The Center on Budget and Policy Priorities, also a left-leaning think tank, has warned that indexing capital gains to inflation without adjusting other parts of the tax code would open up new tax-avoidance strategies. And the American Enterprise Institute, a center-right think tank, has said that it is “unlikely that indexing capital gains for inflation would provide the economy a meaningful boost,” while stressing the complexity of implementing the proposal.
The proposal faces major legal obstacles, as well.
The Justice Department’s Office of Legal Counsel in 1992 concluded that the Treasury Department did not have the authority for the unilateral cut. The change, if implemented unilaterally, would almost certainly face an immediate court challenge.
But conservatives have said they are optimistic they can persuade Trump. They are pitching the shift as providing relief from the inflation that occurred during the Biden administration, which Trump has frequently railed against. Trump also said in 2019 that it would be “very easy to do” and that a majority of his White House economic advisers supported it.
Stephen Moore, who has served as an economic adviser to Trump, said the proposal should be characterized as providing benefits to seniors, since it would lower their taxes on sales of stocks and potentially homes, though the first $500,000 in capital gains from home sales are already protected from taxes.
“Indexing capital gains is a layup - it’s something that would be hard for Democrats to argue against.
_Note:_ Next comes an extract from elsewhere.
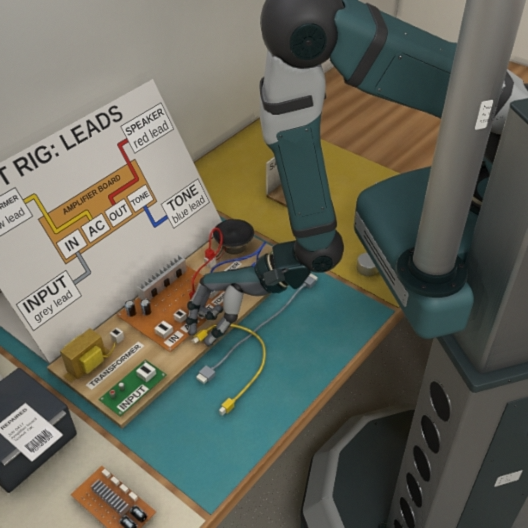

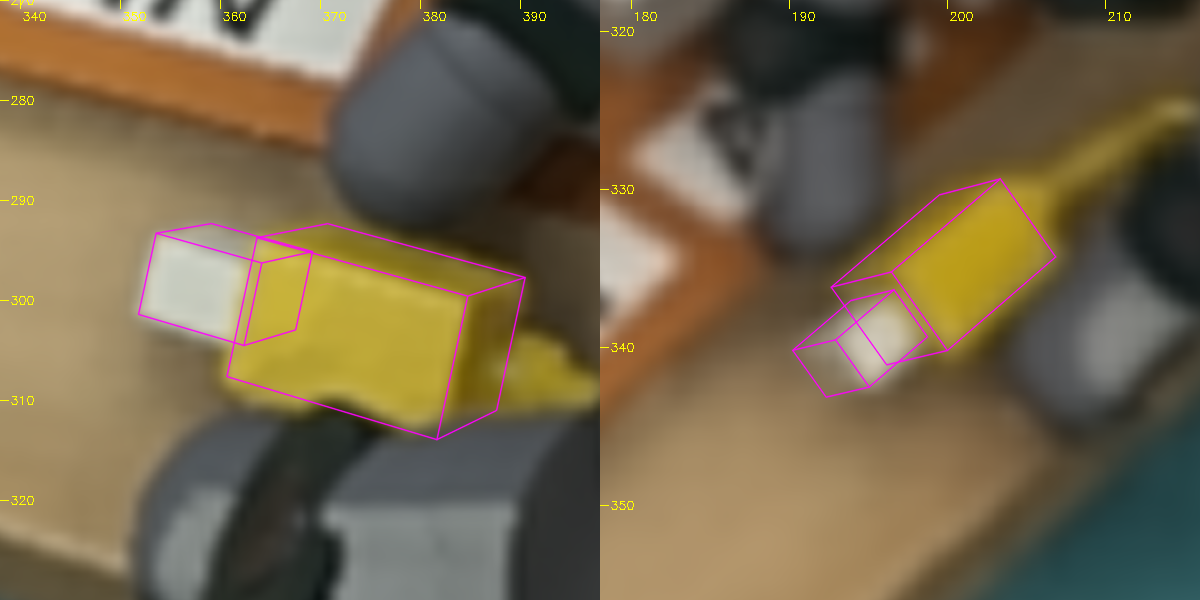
It would be a big win for seniors, and it would unlock a lot of capital,” said Moore, who is also senior economic adviser for the America First Policy Institute and chair of the Committee to Unleash Prosperity, two conservative groups. “This something we’re really pushing, and the White House has been interested.”
The Independent Women’s Voice, another conservative group, is expected to join the push. Heather R. Higgins, chair of the Independent Women’s Forum, said in a statement that “this is one of those good ideas that should be a no-brainer and nonpartisan. … Keeping these dollars matters to women, families, and small businesses.” Higgins added that the administration should make the change via executive order if passing legislation was not feasible. Americans for Tax Reform also pointed to IRS data showing 30 million returns had capital gains filings of some amount, and that 22 million of those were in households with $200,000 or less in gross income.
Some GOP lawmakers, including Sens. Thom Tillis (North Carolina) and Ted Cruz (Texas), have endorsed legislation to enact the change. House and Senate Democrats are expected to overwhelmingly oppose the measure.